I think this is what the movie's critics must be driving at when they accuse it of "normalization"—the movie's fetish for reporting detail necessarily means taking that detail at face value, seeing it as the inevitable product of social changes beyond our ken. It accepts ethical degradation dutifully, and restricts itself to examining the implications of that degradation insofar as they fit into the lives of its characters.
This is exactly how cultural hegemony works: it makes top-down change seem mythical, necessary and universal, reserving compassion and anger for the smallest and most ineffectual scales. Zero Dark Thirty implies that injustice is systemic and not simply interpersonal, but it's only an implication, and the only responses it can imagine to that systemic injustice are despair or, worse, obedience.
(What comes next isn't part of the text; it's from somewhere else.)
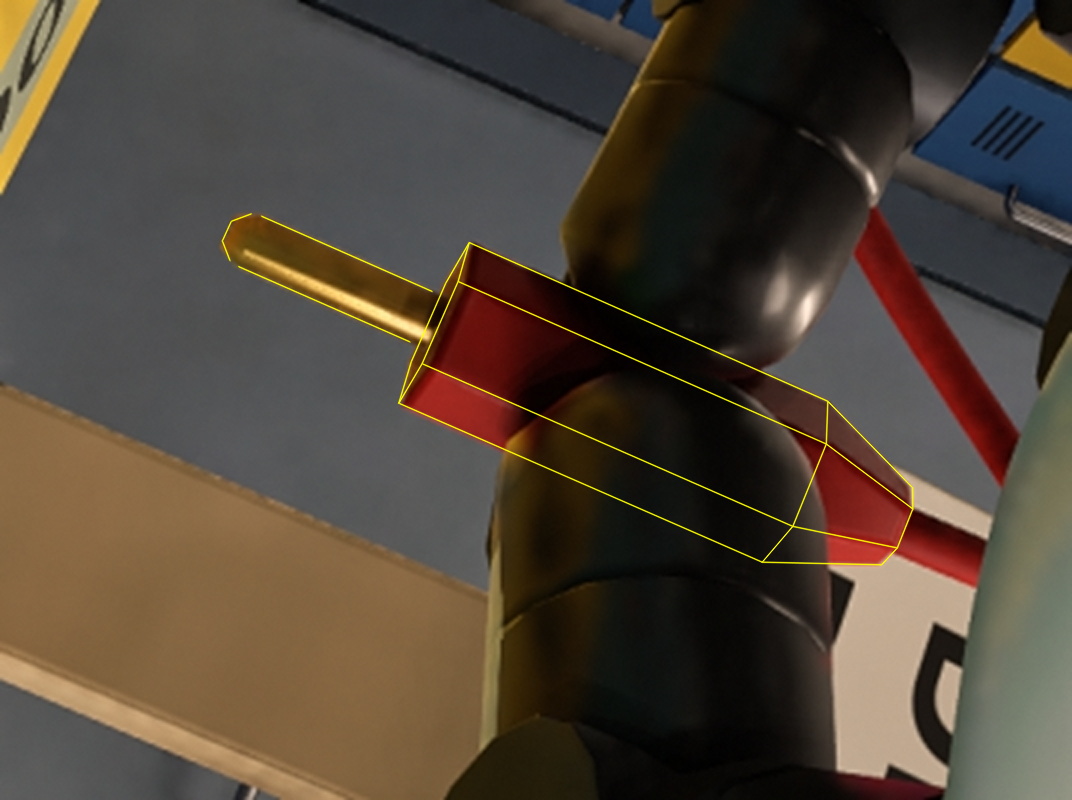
I've taken it for granted that this movie is attempting to make a political statement about the decay of the United States, because despite protests in support of its "apolitical" nature, Bigelow's avowed pacifism and the personal tragedy of the ending convince me that the movie is, if not a social critique, at least social. In this, I think it betrays one of the most disturbing trends in liberal thinking today: even in political movies like Zero Dark Thirty, "systemic injustice" is treated as a basically unknowable force, a fog that hangs in the air or, in the case of Zero Dark Thirty, creaks in social machinery that we can't understand. It's de-historicized, de-materialized, turned into magic. This is the failure, both aesthetic and political, of Zero Dark Thirty. For all its reportage, it's really oriented towards mystification, and for all the noise it makes, it's as critical of the bureaucracy as a sheaf of paper in one of Maya's binders.